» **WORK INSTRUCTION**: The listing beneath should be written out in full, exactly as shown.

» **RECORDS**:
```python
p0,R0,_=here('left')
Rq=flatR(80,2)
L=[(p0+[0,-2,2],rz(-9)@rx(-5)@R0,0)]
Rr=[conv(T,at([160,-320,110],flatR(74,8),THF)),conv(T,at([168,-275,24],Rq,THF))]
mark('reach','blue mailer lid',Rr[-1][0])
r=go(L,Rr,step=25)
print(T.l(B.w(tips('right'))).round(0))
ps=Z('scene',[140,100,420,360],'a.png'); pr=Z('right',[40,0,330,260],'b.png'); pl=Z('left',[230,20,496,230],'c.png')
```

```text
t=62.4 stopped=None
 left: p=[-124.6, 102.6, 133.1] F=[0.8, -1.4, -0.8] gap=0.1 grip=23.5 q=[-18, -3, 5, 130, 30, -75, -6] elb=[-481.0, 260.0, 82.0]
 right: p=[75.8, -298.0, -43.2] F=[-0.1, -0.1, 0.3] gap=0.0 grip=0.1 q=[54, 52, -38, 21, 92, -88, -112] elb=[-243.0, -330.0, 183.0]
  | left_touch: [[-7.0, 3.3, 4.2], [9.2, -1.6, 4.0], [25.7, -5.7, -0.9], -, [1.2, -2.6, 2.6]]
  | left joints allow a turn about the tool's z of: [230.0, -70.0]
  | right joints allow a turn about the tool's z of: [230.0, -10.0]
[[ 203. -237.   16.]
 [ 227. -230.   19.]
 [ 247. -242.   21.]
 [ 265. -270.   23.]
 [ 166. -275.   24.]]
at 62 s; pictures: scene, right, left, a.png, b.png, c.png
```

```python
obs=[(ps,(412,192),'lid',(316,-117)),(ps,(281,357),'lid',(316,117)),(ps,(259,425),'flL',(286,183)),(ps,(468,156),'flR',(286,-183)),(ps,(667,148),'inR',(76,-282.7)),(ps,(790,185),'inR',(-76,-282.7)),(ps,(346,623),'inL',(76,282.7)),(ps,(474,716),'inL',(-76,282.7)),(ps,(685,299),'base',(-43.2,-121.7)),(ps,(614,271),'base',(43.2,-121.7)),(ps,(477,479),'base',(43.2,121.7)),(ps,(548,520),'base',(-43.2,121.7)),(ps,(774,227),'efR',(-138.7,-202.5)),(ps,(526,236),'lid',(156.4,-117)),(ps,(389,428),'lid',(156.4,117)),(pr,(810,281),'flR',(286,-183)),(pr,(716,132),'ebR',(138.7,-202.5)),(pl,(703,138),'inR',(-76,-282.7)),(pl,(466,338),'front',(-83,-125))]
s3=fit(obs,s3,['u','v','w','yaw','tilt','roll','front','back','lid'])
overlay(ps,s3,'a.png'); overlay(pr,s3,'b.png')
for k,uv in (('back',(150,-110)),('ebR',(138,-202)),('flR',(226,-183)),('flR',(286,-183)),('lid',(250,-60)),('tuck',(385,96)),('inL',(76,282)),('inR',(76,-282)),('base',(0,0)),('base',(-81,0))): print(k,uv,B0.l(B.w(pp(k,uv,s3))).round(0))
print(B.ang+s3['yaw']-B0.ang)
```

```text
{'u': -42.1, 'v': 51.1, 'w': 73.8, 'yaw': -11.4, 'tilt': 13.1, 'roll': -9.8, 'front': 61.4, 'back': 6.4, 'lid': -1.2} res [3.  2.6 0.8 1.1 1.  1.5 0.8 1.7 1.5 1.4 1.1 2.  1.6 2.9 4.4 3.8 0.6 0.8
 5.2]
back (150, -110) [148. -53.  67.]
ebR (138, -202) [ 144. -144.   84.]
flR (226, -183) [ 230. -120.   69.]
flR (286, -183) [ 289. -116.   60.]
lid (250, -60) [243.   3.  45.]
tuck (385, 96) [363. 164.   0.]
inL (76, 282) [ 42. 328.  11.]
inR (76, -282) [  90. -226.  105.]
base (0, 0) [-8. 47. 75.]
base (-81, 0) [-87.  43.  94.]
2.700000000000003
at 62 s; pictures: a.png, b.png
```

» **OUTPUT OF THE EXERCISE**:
```python
p0,R0,_=here('left')
Rq=flatR(80,2)
L=[(p0+[0,-2,2],rz(-9)@rx(-5)@R0,0)]
Rr=[conv(T,at([160,-320,110],flatR(74,8),THF)),conv(T,at([168,-275,24],Rq,THF))]
mark('reach','blue mailer lid',Rr[-1][0])
r=go(L,Rr,step=25)
print(T.l(B.w(tips('right'))).round(0))
ps=Z('scene',[140,100,420,360],'a.png'); pr=Z('right',[40,0,330,260],'b.png'); pl=Z('left',[230,20,496,230],'c.png')
```

```text
t=62.4 stopped=None
 left: p=[-124.6, 102.6, 133.1] F=[0.8, -1.4, -0.8] gap=0.1 grip=23.5 q=[-18, -3, 5, 130, 30, -75, -6] elb=[-481.0, 260.0, 82.0]
 right: p=[75.8, -298.0, -43.2] F=[-0.1, -0.1, 0.3] gap=0.0 grip=0.1 q=[54, 52, -38, 21, 92, -88, -112] elb=[-243.0, -330.0, 183.0]
  | left_touch: [[-7.0, 3.3, 4.2], [9.2, -1.6, 4.0], [25.7, -5.7, -0.9], -, [1.2, -2.6, 2.6]]
  | left joints allow a turn about the tool's z of: [230.0, -70.0]
  | right joints allow a turn about the tool's z of: [230.0, -10.0]
[[ 203. -237.   16.]
 [ 227. -230.   19.]
 [ 247. -242.   21.]
 [ 265. -270.   23.]
 [ 166. -275.   24.]]
at 62 s; pictures: scene, right, left, a.png, b.png, c.png
```

```python
obs=[(ps,(412,192),'lid',(316,-117)),(ps,(281,357),'lid',(316,117)),(ps,(259,425),'flL',(286,183)),(ps,(468,156),'flR',(286,-183)),(ps,(667,148),'inR',(76,-282.7)),(ps,(790,185),'inR',(-76,-282.7)),(ps,(346,623),'inL',(76,282.7)),(ps,(474,716),'inL',(-76,282.7)),(ps,(685,299),'base',(-43.2,-121.7)),(ps,(614,271),'base',(43.2,-121.7)),(ps,(477,479),'base',(43.2,121.7)),(ps,(548,520),'base',(-43.2,121.7)),(ps,(774,227),'efR',(-138.7,-202.5)),(ps,(526,236),'lid',(156.4,-117)),(ps,(389,428),'lid',(156.4,117)),(pr,(810,281),'flR',(286,-183)),(pr,(716,132),'ebR',(138.7,-202.5)),(pl,(703,138),'inR',(-76,-282.7)),(pl,(466,338),'front',(-83,-125))]
s3=fit(obs,s3,['u','v','w','yaw','tilt','roll','front','back','lid'])
overlay(ps,s3,'a.png'); overlay(pr,s3,'b.png')
for k,uv in (('back',(150,-110)),('ebR',(138,-202)),('flR',(226,-183)),('flR',(286,-183)),('lid',(250,-60)),('tuck',(385,96)),('inL',(76,282)),('inR',(76,-282)),('base',(0,0)),('base',(-81,0))): print(k,uv,B0.l(B.w(pp(k,uv,s3))).round(0))
print(B.ang+s3['yaw']-B0.ang)
```

```text
{'u': -42.1, 'v': 51.1, 'w': 73.8, 'yaw': -11.4, 'tilt': 13.1, 'roll': -9.8, 'front': 61.4, 'back': 6.4, 'lid': -1.2} res [3.  2.6 0.8 1.1 1.  1.5 0.8 1.7 1.5 1.4 1.1 2.  1.6 2.9 4.4 3.8 0.6 0.8
 5.2]
back (150, -110) [148. -53.  67.]
ebR (138, -202) [ 144. -144.   84.]
flR (226, -183) [ 230. -120.   69.]
flR (286, -183) [ 289. -116.   60.]
lid (250, -60) [243.   3.  45.]
tuck (385, 96) [363. 164.   0.]
inL (76, 282) [ 42. 328.  11.]
inR (76, -282) [  90. -226.  105.]
base (0, 0) [-8. 47. 75.]
base (-81, 0) [-87.  43.  94.]
2.700000000000003
at 62 s; pictures: a.png, b.png
```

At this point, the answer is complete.